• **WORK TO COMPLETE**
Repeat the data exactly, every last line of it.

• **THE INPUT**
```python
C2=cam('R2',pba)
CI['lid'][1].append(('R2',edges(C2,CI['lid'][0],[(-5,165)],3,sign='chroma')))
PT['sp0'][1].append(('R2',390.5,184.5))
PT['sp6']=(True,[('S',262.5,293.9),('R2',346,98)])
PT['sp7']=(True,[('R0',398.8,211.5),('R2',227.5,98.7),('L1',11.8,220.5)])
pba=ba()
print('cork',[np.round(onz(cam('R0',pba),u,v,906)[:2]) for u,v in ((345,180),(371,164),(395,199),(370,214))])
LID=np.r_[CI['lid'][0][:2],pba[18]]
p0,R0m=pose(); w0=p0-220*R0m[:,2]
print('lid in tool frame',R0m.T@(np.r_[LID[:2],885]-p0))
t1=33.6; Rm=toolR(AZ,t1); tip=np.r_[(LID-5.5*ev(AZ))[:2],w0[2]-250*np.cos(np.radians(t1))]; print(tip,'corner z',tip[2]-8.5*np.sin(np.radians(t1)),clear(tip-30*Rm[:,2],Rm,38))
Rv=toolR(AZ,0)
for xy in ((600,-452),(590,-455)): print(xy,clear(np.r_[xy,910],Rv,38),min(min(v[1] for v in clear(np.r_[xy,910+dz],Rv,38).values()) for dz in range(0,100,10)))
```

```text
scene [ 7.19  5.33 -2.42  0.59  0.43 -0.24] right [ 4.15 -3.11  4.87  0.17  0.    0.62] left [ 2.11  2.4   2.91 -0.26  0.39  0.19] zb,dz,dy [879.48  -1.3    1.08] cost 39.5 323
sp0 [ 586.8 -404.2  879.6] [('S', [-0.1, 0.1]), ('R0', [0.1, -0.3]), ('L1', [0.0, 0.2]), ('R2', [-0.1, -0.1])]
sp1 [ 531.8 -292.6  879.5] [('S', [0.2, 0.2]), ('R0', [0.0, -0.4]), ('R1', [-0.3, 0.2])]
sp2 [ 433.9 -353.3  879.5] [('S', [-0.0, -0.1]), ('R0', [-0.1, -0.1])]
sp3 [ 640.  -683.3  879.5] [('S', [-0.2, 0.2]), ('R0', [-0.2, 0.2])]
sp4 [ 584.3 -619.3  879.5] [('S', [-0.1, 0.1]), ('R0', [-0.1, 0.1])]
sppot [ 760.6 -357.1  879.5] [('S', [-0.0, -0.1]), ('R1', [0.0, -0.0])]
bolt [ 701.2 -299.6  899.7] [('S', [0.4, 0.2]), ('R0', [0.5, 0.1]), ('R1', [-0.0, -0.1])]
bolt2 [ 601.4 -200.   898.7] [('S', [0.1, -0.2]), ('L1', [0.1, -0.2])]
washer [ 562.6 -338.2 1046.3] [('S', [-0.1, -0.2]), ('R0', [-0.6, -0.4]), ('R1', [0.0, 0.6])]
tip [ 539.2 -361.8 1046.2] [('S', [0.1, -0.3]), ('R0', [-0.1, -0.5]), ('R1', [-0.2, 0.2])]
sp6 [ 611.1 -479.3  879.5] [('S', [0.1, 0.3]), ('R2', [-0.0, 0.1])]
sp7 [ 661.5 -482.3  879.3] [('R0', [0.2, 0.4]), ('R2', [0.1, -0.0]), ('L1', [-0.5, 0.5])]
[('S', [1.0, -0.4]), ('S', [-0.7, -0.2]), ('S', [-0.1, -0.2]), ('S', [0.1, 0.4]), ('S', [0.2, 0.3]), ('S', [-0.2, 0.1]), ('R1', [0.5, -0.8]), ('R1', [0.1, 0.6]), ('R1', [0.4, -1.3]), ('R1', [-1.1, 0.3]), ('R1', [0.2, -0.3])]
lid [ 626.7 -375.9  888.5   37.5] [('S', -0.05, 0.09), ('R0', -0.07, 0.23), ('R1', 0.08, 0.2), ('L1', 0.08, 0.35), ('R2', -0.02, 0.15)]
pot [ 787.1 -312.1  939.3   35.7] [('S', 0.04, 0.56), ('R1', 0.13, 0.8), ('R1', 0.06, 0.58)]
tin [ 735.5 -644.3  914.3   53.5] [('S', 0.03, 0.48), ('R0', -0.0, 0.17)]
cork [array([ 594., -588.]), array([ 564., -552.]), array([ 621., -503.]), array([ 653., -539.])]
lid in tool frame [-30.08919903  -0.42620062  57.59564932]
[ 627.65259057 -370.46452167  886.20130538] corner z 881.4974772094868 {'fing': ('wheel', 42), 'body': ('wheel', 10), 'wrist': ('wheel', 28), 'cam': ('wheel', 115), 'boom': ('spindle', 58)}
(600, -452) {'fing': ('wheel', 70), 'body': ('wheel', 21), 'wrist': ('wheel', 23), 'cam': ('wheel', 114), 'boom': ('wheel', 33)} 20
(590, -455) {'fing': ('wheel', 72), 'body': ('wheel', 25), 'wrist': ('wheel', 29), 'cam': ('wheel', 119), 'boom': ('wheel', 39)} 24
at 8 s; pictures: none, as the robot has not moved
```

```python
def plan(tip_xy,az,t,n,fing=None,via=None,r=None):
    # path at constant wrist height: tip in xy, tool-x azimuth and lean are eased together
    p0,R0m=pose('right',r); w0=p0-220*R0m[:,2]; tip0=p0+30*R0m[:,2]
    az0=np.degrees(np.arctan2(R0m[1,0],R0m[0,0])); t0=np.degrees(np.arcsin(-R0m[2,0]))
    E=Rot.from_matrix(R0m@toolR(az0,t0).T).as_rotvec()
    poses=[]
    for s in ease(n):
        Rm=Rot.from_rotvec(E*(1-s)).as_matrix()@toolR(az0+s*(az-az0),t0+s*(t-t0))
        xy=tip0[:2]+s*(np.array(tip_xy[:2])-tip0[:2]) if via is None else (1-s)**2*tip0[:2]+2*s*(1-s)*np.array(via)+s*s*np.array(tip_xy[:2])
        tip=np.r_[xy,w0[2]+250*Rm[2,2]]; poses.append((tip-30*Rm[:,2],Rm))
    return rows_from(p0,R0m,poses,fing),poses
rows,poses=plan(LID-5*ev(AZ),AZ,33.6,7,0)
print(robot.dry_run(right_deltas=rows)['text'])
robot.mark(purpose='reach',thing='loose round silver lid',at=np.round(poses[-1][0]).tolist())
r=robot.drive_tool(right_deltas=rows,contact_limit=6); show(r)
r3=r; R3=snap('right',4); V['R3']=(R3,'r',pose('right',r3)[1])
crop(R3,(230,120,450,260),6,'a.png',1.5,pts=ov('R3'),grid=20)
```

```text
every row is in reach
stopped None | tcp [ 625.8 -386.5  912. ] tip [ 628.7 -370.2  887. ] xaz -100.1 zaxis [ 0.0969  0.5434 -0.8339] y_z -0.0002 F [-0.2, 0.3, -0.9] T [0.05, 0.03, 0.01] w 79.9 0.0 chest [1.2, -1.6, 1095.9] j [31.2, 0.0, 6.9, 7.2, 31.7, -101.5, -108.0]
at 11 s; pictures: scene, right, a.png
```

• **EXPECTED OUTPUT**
```python
C2=cam('R2',pba)
CI['lid'][1].append(('R2',edges(C2,CI['lid'][0],[(-5,165)],3,sign='chroma')))
PT['sp0'][1].append(('R2',390.5,184.5))
PT['sp6']=(True,[('S',262.5,293.9),('R2',346,98)])
PT['sp7']=(True,[('R0',398.8,211.5),('R2',227.5,98.7),('L1',11.8,220.5)])
pba=ba()
print('cork',[np.round(onz(cam('R0',pba),u,v,906)[:2]) for u,v in ((345,180),(371,164),(395,199),(370,214))])
LID=np.r_[CI['lid'][0][:2],pba[18]]
p0,R0m=pose(); w0=p0-220*R0m[:,2]
print('lid in tool frame',R0m.T@(np.r_[LID[:2],885]-p0))
t1=33.6; Rm=toolR(AZ,t1); tip=np.r_[(LID-5.5*ev(AZ))[:2],w0[2]-250*np.cos(np.radians(t1))]; print(tip,'corner z',tip[2]-8.5*np.sin(np.radians(t1)),clear(tip-30*Rm[:,2],Rm,38))
Rv=toolR(AZ,0)
for xy in ((600,-452),(590,-455)): print(xy,clear(np.r_[xy,910],Rv,38),min(min(v[1] for v in clear(np.r_[xy,910+dz],Rv,38).values()) for dz in range(0,100,10)))
```

```text
scene [ 7.19  5.33 -2.42  0.59  0.43 -0.24] right [ 4.15 -3.11  4.87  0.17  0.    0.62] left [ 2.11  2.4   2.91 -0.26  0.39  0.19] zb,dz,dy [879.48  -1.3    1.08] cost 39.5 323
sp0 [ 586.8 -404.2  879.6] [('S', [-0.1, 0.1]), ('R0', [0.1, -0.3]), ('L1', [0.0, 0.2]), ('R2', [-0.1, -0.1])]
sp1 [ 531.8 -292.6  879.5] [('S', [0.2, 0.2]), ('R0', [0.0, -0.4]), ('R1', [-0.3, 0.2])]
sp2 [ 433.9 -353.3  879.5] [('S', [-0.0, -0.1]), ('R0', [-0.1, -0.1])]
sp3 [ 640.  -683.3  879.5] [('S', [-0.2, 0.2]), ('R0', [-0.2, 0.2])]
sp4 [ 584.3 -619.3  879.5] [('S', [-0.1, 0.1]), ('R0', [-0.1, 0.1])]
sppot [ 760.6 -357.1  879.5] [('S', [-0.0, -0.1]), ('R1', [0.0, -0.0])]
bolt [ 701.2 -299.6  899.7] [('S', [0.4, 0.2]), ('R0', [0.5, 0.1]), ('R1', [-0.0, -0.1])]
bolt2 [ 601.4 -200.   898.7] [('S', [0.1, -0.2]), ('L1', [0.1, -0.2])]
washer [ 562.6 -338.2 1046.3] [('S', [-0.1, -0.2]), ('R0', [-0.6, -0.4]), ('R1', [0.0, 0.6])]
tip [ 539.2 -361.8 1046.2] [('S', [0.1, -0.3]), ('R0', [-0.1, -0.5]), ('R1', [-0.2, 0.2])]
sp6 [ 611.1 -479.3  879.5] [('S', [0.1, 0.3]), ('R2', [-0.0, 0.1])]
sp7 [ 661.5 -482.3  879.3] [('R0', [0.2, 0.4]), ('R2', [0.1, -0.0]), ('L1', [-0.5, 0.5])]
[('S', [1.0, -0.4]), ('S', [-0.7, -0.2]), ('S', [-0.1, -0.2]), ('S', [0.1, 0.4]), ('S', [0.2, 0.3]), ('S', [-0.2, 0.1]), ('R1', [0.5, -0.8]), ('R1', [0.1, 0.6]), ('R1', [0.4, -1.3]), ('R1', [-1.1, 0.3]), ('R1', [0.2, -0.3])]
lid [ 626.7 -375.9  888.5   37.5] [('S', -0.05, 0.09), ('R0', -0.07, 0.23), ('R1', 0.08, 0.2), ('L1', 0.08, 0.35), ('R2', -0.02, 0.15)]
pot [ 787.1 -312.1  939.3   35.7] [('S', 0.04, 0.56), ('R1', 0.13, 0.8), ('R1', 0.06, 0.58)]
tin [ 735.5 -644.3  914.3   53.5] [('S', 0.03, 0.48), ('R0', -0.0, 0.17)]
cork [array([ 594., -588.]), array([ 564., -552.]), array([ 621., -503.]), array([ 653., -539.])]
lid in tool frame [-30.08919903  -0.42620062  57.59564932]
[ 627.65259057 -370.46452167  886.20130538] corner z 881.4974772094868 {'fing': ('wheel', 42), 'body': ('wheel', 10), 'wrist': ('wheel', 28), 'cam': ('wheel', 115), 'boom': ('spindle', 58)}
(600, -452) {'fing': ('wheel', 70), 'body': ('wheel', 21), 'wrist': ('wheel', 23), 'cam': ('wheel', 114), 'boom': ('wheel', 33)} 20
(590, -455) {'fing': ('wheel', 72), 'body': ('wheel', 25), 'wrist': ('wheel', 29), 'cam': ('wheel', 119), 'boom': ('wheel', 39)} 24
at 8 s; pictures: none, as the robot has not moved
```

```python
def plan(tip_xy,az,t,n,fing=None,via=None,r=None):
    # path at constant wrist height: tip in xy, tool-x azimuth and lean are eased together
    p0,R0m=pose('right',r); w0=p0-220*R0m[:,2]; tip0=p0+30*R0m[:,2]
    az0=np.degrees(np.arctan2(R0m[1,0],R0m[0,0])); t0=np.degrees(np.arcsin(-R0m[2,0]))
    E=Rot.from_matrix(R0m@toolR(az0,t0).T).as_rotvec()
    poses=[]
    for s in ease(n):
        Rm=Rot.from_rotvec(E*(1-s)).as_matrix()@toolR(az0+s*(az-az0),t0+s*(t-t0))
        xy=tip0[:2]+s*(np.array(tip_xy[:2])-tip0[:2]) if via is None else (1-s)**2*tip0[:2]+2*s*(1-s)*np.array(via)+s*s*np.array(tip_xy[:2])
        tip=np.r_[xy,w0[2]+250*Rm[2,2]]; poses.append((tip-30*Rm[:,2],Rm))
    return rows_from(p0,R0m,poses,fing),poses
rows,poses=plan(LID-5*ev(AZ),AZ,33.6,7,0)
print(robot.dry_run(right_deltas=rows)['text'])
robot.mark(purpose='reach',thing='loose round silver lid',at=np.round(poses[-1][0]).tolist())
r=robot.drive_tool(right_deltas=rows,contact_limit=6); show(r)
r3=r; R3=snap('right',4); V['R3']=(R3,'r',pose('right',r3)[1])
crop(R3,(230,120,450,260),6,'a.png',1.5,pts=ov('R3'),grid=20)
```

```text
every row is in reach
stopped None | tcp [ 625.8 -386.5  912. ] tip [ 628.7 -370.2  887. ] xaz -100.1 zaxis [ 0.0969  0.5434 -0.8339] y_z -0.0002 F [-0.2, 0.3, -0.9] T [0.05, 0.03, 0.01] w 79.9 0.0 chest [1.2, -1.6, 1095.9] j [31.2, 0.0, 6.9, 7.2, 31.7, -101.5, -108.0]
at 11 s; pictures: scene, right, a.png
```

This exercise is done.